Médico sanitarista é coordenador da Atenção Básica no SUS Campinas

O SUS que Queremos: É possível construí-lo?

A Crise Sanitária

Há uma crise sanitária no Brasil e no Mundo. Relatório recente (2008) da Organização Mundial da Saúde aponta nessa direção.

Esta crise tem origem na dificuldade que todos os países do mundo encontram para enfrentar um processo saúde- adoecimento complexo, real, associado a um falso adoecer criado pelo capitalismo. Explico: viver sem doenças ou sem a sensação dela foi transformada em uma mercadoria das mais rentáveis dos nossos tempos. Isto permite encarecimento, artificial na maior parte das vezes, dos equipamentos médicos-sanitários; da produção de fármacos, muitos desnecessários; da criação artificial de necessidades, como a do corpo perfeito; da transformação de fatos naturais da vida em “doenças”, justificando-se a produção de novos fármacos ou novas terapêuticas (qualquer tristeza transforma-se em depressão; qualquer falha sexual transforma-se em impotência etc); da redução da capacidade das pessoas em auto cuidar-se, tornando os dependentes crônicos de médicos e serviços de saúde.

Somem-se a isso as mudanças das condições ambientais e de trabalho, produtoras de cada vez mais adoecimentos; da própria mudança demográfica, com aumento de anos de vida mais dependentes de serviços de saúde; ampliação da violência e acidentes nas grandes cidades. O resultado da equação é a grande dificuldade de se dar conta de tamanha complexidade.

Se a gente não compreender isto, a única solução que proporemos é a de criação de mais e mais serviços para oferecer procedimentos médicos, não para gerar saúde, mas para aliviar de imediato, mas de maneira fugaz, os sintomas das pessoas.

Não é o que o SUS propõe. O SUS propõe, de maneira generosa, que olhemos para a saúde como fruto da sociabilidade, da cultura, da inserção no mercado de trabalho, das subjetividades em relação à vida e também das nossas fragilidades físicas, particularmente à medida que ficamos velhos.

Olhar para a saúde com esta concepção significa compreender que não pode ser mercadoria – o mercado não é capaz de provê-la com tal dimensão, pois isto exige solidariedade, buscar meios de proteger os vulneráveis, trabalho em equipe, tempo para ouvir e propor, junto com o usuário, a melhor solução para o seu problema. Exige construir com os usuários e trabalhadores as saídas para a crise que o capitalismo produziu.

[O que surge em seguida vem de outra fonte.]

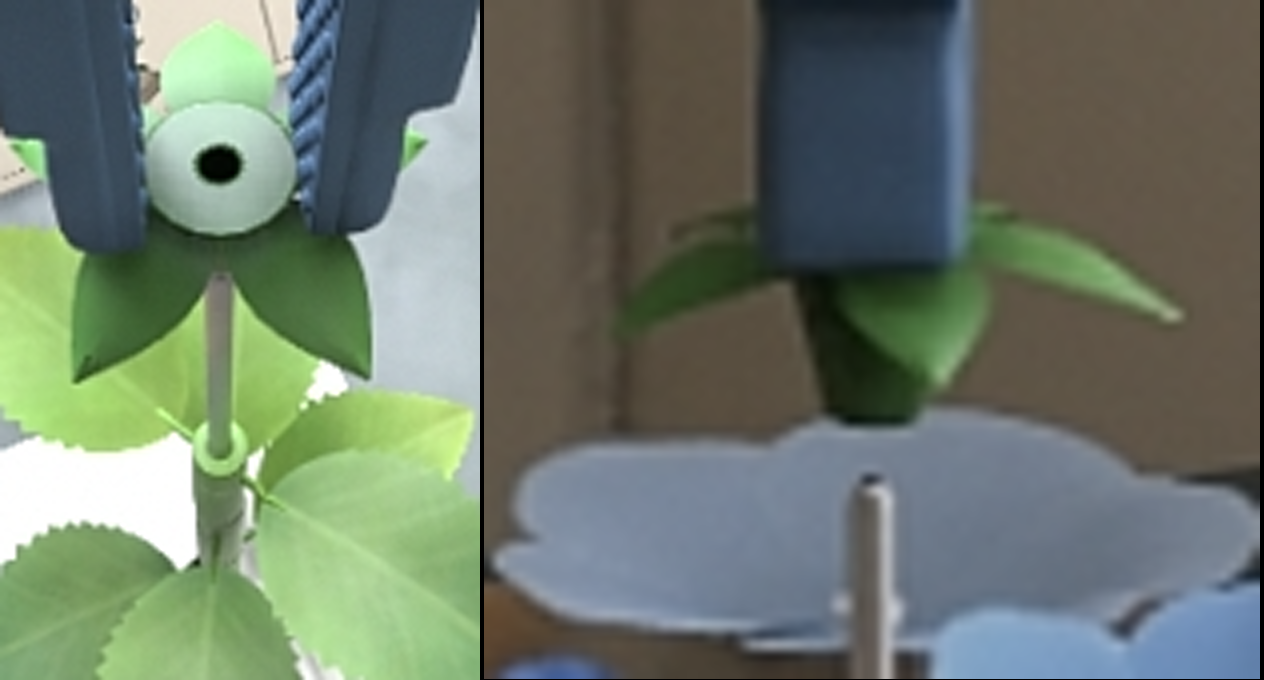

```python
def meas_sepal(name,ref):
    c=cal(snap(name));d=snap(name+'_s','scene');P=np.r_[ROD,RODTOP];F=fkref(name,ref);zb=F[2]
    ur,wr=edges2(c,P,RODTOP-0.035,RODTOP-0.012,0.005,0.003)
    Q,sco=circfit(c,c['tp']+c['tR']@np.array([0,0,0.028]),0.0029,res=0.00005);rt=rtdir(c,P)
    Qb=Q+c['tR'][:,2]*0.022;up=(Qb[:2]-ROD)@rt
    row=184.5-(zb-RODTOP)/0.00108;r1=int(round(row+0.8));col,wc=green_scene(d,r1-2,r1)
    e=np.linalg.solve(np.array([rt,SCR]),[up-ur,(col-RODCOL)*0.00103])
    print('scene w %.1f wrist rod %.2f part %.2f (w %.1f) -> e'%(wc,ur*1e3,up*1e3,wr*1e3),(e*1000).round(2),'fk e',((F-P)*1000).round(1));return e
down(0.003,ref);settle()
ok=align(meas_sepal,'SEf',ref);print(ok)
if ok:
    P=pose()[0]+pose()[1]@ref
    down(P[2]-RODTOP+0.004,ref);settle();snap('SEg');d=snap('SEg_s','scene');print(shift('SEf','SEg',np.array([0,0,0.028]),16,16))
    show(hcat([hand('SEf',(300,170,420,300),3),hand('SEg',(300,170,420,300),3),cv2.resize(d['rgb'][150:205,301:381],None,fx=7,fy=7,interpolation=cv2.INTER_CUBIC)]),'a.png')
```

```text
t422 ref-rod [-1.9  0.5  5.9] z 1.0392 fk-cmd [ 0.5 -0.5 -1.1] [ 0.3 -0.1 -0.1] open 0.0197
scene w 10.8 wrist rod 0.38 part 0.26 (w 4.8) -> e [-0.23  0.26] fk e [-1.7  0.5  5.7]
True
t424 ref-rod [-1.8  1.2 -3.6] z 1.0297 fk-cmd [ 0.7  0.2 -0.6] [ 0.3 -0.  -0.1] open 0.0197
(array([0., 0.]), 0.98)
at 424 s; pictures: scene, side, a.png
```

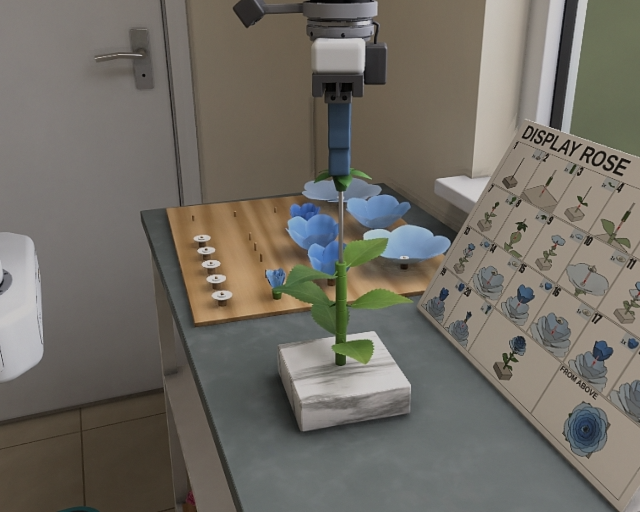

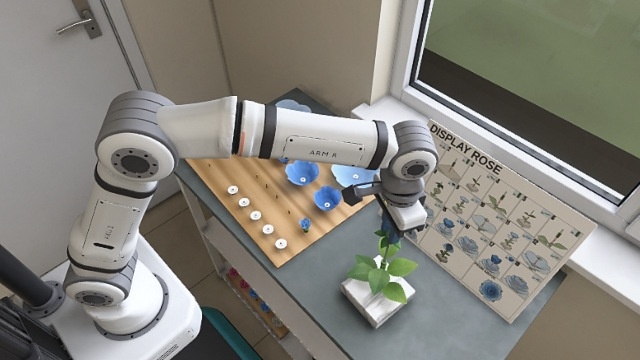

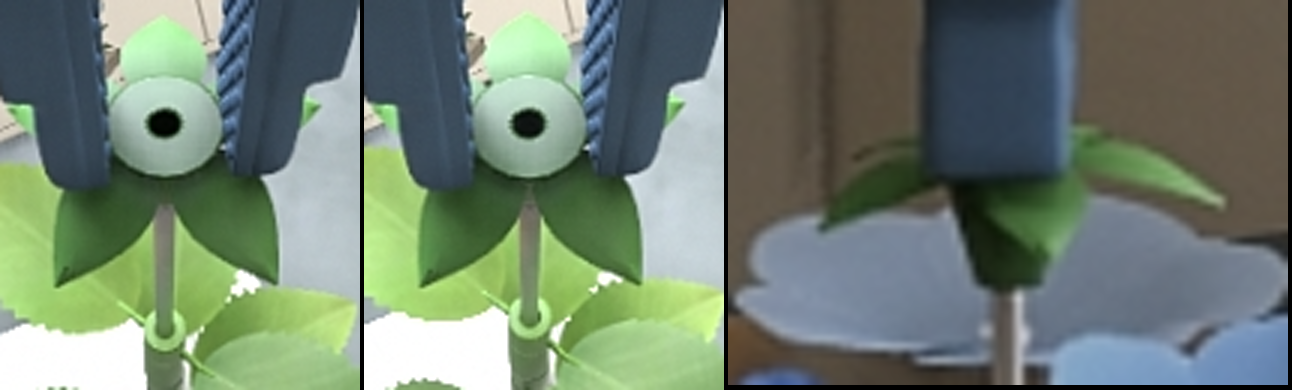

Consolidar o SUS: remar contra a maré.

Além desta crise, se considerarmos que a institucionalização do SUS ocorre efetivamente nos anos 90 com a promulgação das Leis Orgânicas da Saúde, é fácil compreender as dificuldades e limites que viverá desde então.

Estes foram os anos de implantação, no Brasil, de políticas nas quais o Estado perde importância como gestor de políticas redistributivas e como instrumento de inclusão social. Se isto já vinha sendo parte do receituário mundial através do “Consenso de Washington” desde o final dos anos 70, chega posteriormente ao Brasil, após a promulgação de uma Constituição de cunho social democrata. Assim, as décadas de 90 e seguintes são anos nos quais se buscam transferir, também no campo da saúde, responsabilidades para a iniciativa privada e terceiro setor.

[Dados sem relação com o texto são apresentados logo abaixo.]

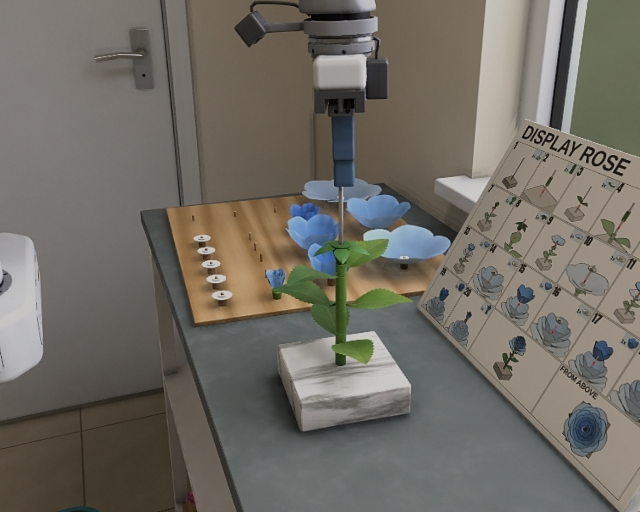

A implantação do SUS em momento tão pouco propício para as políticas públicas fez com que houvesse restrições em sua expansão e, principalmente, na sua efetividade. Assim não é errado afirmar que, embora o SUS tenha apresentado resultados fantásticos em números de internações, consultas médicas, procedimentos realizados, também é inegável que não logrou constituir-se numa política que encante a sociedade brasileira. Embora seja responsável por garantir ações e atividades de saúde para aproximadamente 75% da população (aproximadamente 142 milhões de pessoas), é notório que aqueles que o usam o fazem mais por falta de opção que por uma escolha em função da sua efetividade. Muito ainda deixa a desejar, seja na sua acessibilidade, na qualidade dos serviços prestados e na sua humanização.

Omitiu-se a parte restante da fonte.